Au lieu de cela, le sommet est balayé par l'agression commerciale américaine, ledent Donald Trump menaçant d'imposer de nouveaux droits de douane avant l'échéance du 1er août. Les projets de l'Afrique du Sud de mener les discussions sur le financement climatique et le développement durable sont relégués au second plan, Washington adoptant une ligne dure envers les pays BRICS.
Trump s'en prend aux BRICS et cible le Brésil et l'Afrique du Sud
Donald Trump intensifie sa guerre commerciale en menaçant d'imposer des droits de douane de 10 % aux pays BRICS qu'il qualifie d'« anti-américains », dont l'Afrique du Sud, pays hôte. Trump s'en prend également au Brésil, le menaçant d'une taxe de 50 % en représailles aux poursuites judiciaires engagées contre Jair Bolsonaro, l'ancien président dent a tenté de contester l'issue de l'élection qu'il a perdue. Le G20 n'est pas censé être un champ de bataille, mais Trump le traite comme tel.
Ledent sud-africain Cyril Ramaphosa a publiquement réagi à la rencontre avec Donald Trump à Rio de Janeiro la semaine dernière. Il a déclaré que le dirigeant américain devait « mieux appréhender l'émergence des différents centres de pouvoir dans le monde ». Cet échange faisait suite à une confrontation tendue dans le Bureau ovale, au cours de laquelle Trump avait accusé le gouvernement de Ramaphosa d'ignorer un « génocide des fermiers blancs », une allégation largement réfutée.
Ramaphosa tente toujours de convaincre Trump d'assister au sommet du G20 à Johannesburg en novembre, date à laquelle l'Afrique du Sud cèdera la présidence aux États-Unis. Cependant, il est peu probable que Trump soutienne les priorités du pays africain d'ici là. Elizabeth Sidiropoulos, directrice de l'Institut sud-africain des affaires internationales, a déclaré : « Pour une grande partie du programme élaboré ces quatre ou cinq dernières années, le terrain n'est pas propice l'année prochaine. »
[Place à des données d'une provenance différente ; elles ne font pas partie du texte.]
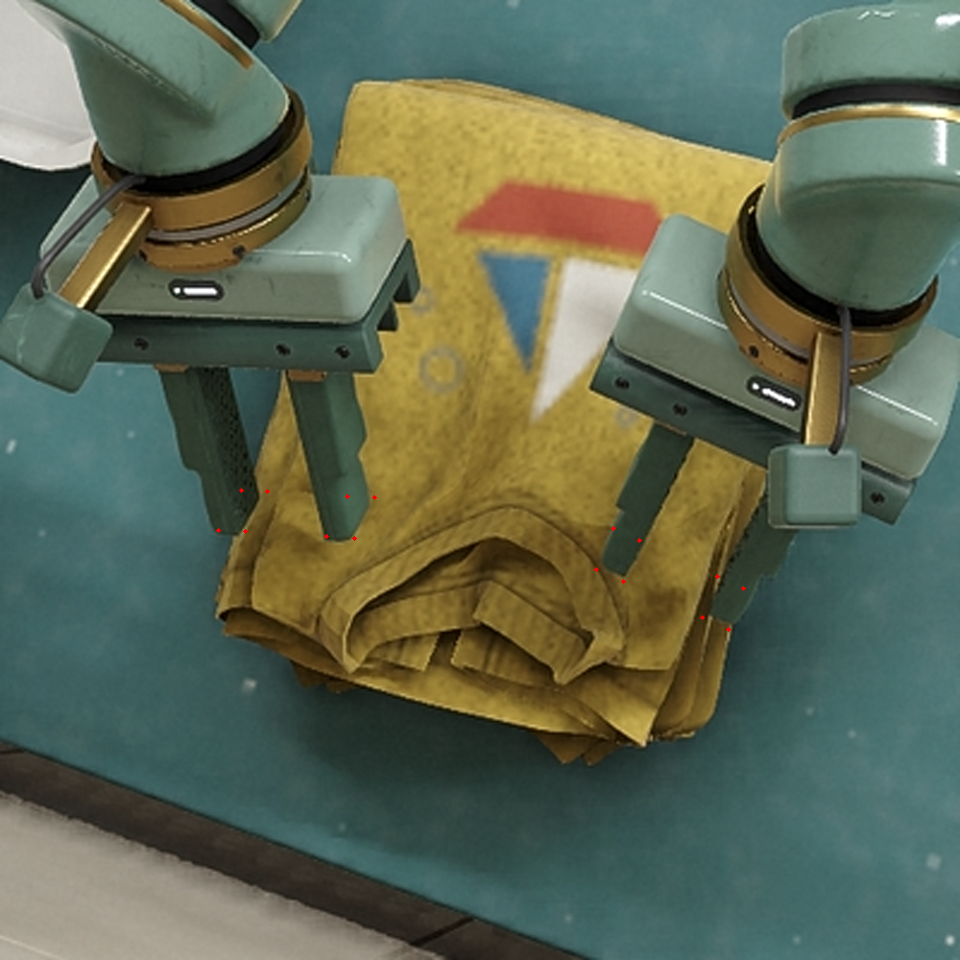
L'absence de Bessent affaiblit l'influence américaine lors de ce sommet crucial
En l'absence de Scott, le siège du Trésor américain à Zimbali reste vacant tandis que les ministres des Finances et les gouverneurs des banques centrales du monde entier se réunissent jeudi et vendredi. Le timing est particulièrement mal choisi pour l'Afrique du Sud, qui s'efforce de maintenir le développement de l'Afrique au cœur des préoccupations. Mais l'agenda de Trump a pris le pas sur ce sommet.
« Le développement de l'Afrique doit rester une priorité absolue cette année et pour les années à venir », a déclaré Ronald Lamola, ministre sud-africain des Relations internationales, lors d'un événement des Nations Unies en Espagne. Il a mis en garde la communauté internationale contre la hausse du coût du service de la dette, qui freine les progrès sur le continent. C'est précisément ce que l'Afrique du Sud espérait aborder avec sa plateforme du G20, mais Washington refuse de coopérer.
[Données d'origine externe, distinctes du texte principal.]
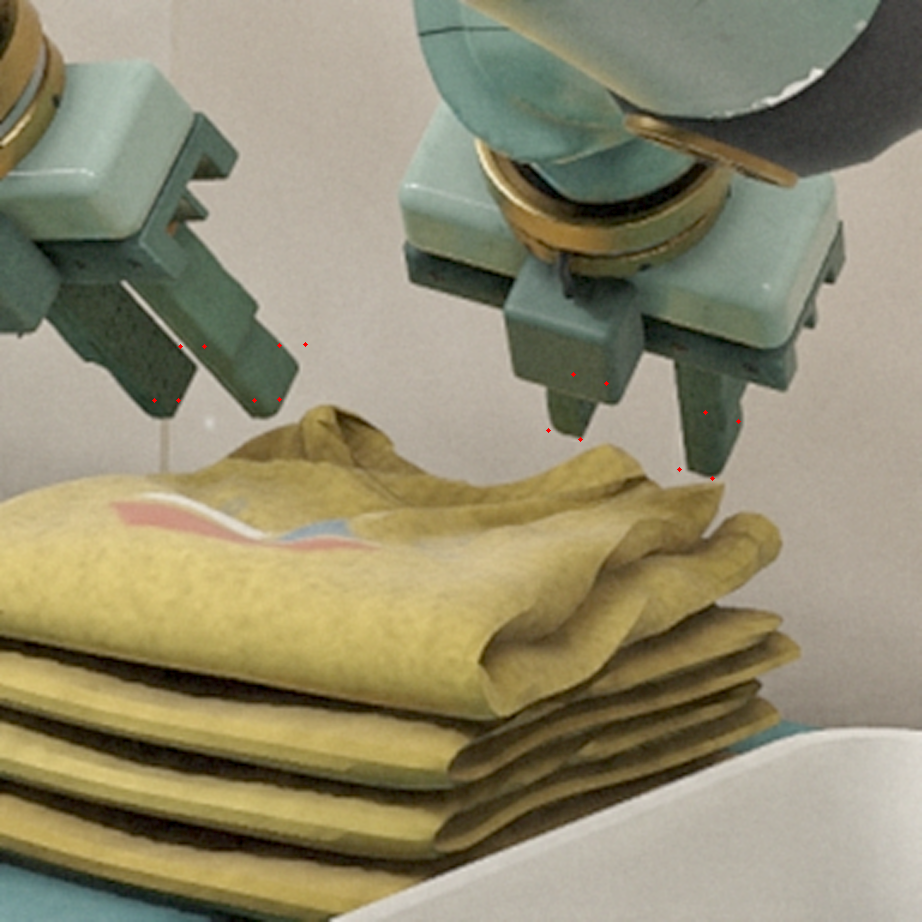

Le chaos instauré par Trump a même ébranlé les plus proches alliés des États-Unis. Sanusha Naidu, chercheuse à l'Institut pour le dialogue mondial de Pretoria, a déclaré : « Le problème du G20, c'est qu'on ne sait jamais ce qui va sortir de la Maison-Blanche. » Elle a qualifié le rôle des États-Unis de force perturbatrice dans la gouvernance internationale, compromettant toute tentative sérieuse de coopération mondiale.
Mais l'indifférence de Washington a eu une conséquence paradoxale : elle pousse d'autres puissances à se rapprocher de l'Afrique du Sud. Après l'absence de Rubio, l'Union européenne a ouvertement soutenu les objectifs du pays au G20. Deux semaines plus tard, l'UE tenait son premier sommet avec Pretoria depuis 2018, malgré des années de tensions.
Pourtant, personne ne prétend que ce chaos est tenable. Louw Nel, analyste principal chez Oxford Economics Africa, affirme que Trump ne rendra pas le G20 obsolète, même s'il le fragilise actuellement. « Les pays commencent déjà à se projeter au-delà de la présidence Trump et savent que ces institutions multilatérales survivront à cette administration. » Mais cela ne change rien à la réalité actuelle : Scott est absent, la Maison-Blanche est imprévisible et les débuts africains du G20 sont occultés par les jeux de pouvoir américains.